Надрывный вой борзых разносился по всему дворцу. Он нагонял тоску на обитательниц красной комнаты, самой близкой к тем двум, что были отведены для обогрева демидовских борзых от зимней стужи.
Челядь называла комнату борзых «барской», а красную комнату «сучьей». Жили в ней девушки, предназначенные для любовных утех хозяйских гостей.
Кресло, обитое синим бархатом, стояло в комнате у самых дверей. Развалившись в нем, спала доглядчица за девушками, старуха Маремьяна – толстогубая, крючконосая, заплывшая жиром, одетая в бархатный бурнус с кружевами. Спала с разинутым ртом, укутав голову шалью. Из-за одышки она всегда засыпала сидя.

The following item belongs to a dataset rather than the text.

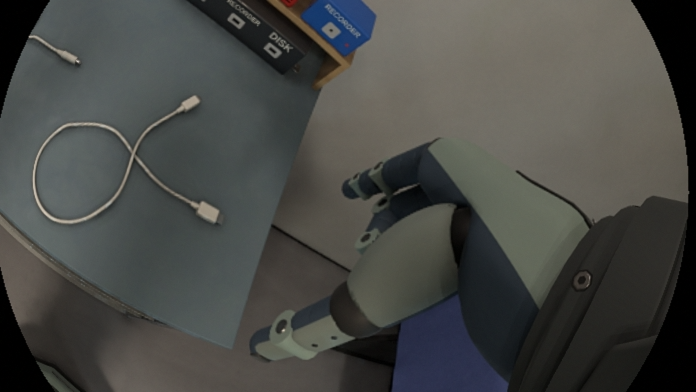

Печи истоплены жарко. Духота, насыщенная пряными запахами. Огонек лампады перед иконой. На чугунном столике с мраморной доской горят несколько свечей в канделябре, освещают лежащую на диване курносую пригожую Машку. В кресле рядом – дебелая, русоволосая Танька с вязаньем в руках, а рядом на ковре примостилась молодая синеглазая монашка. Неделю назад ее поймали верховые дозорные на екатеринбургской дороге. Монашку уже дважды жестоко били, требуя открыть свое имя и назвать обитель, откуда сбежала. Очутилась она в руках демидовских дозорных случайно: не захотела обойти Невьянск окольной дорогой, брести по лесным сугробам...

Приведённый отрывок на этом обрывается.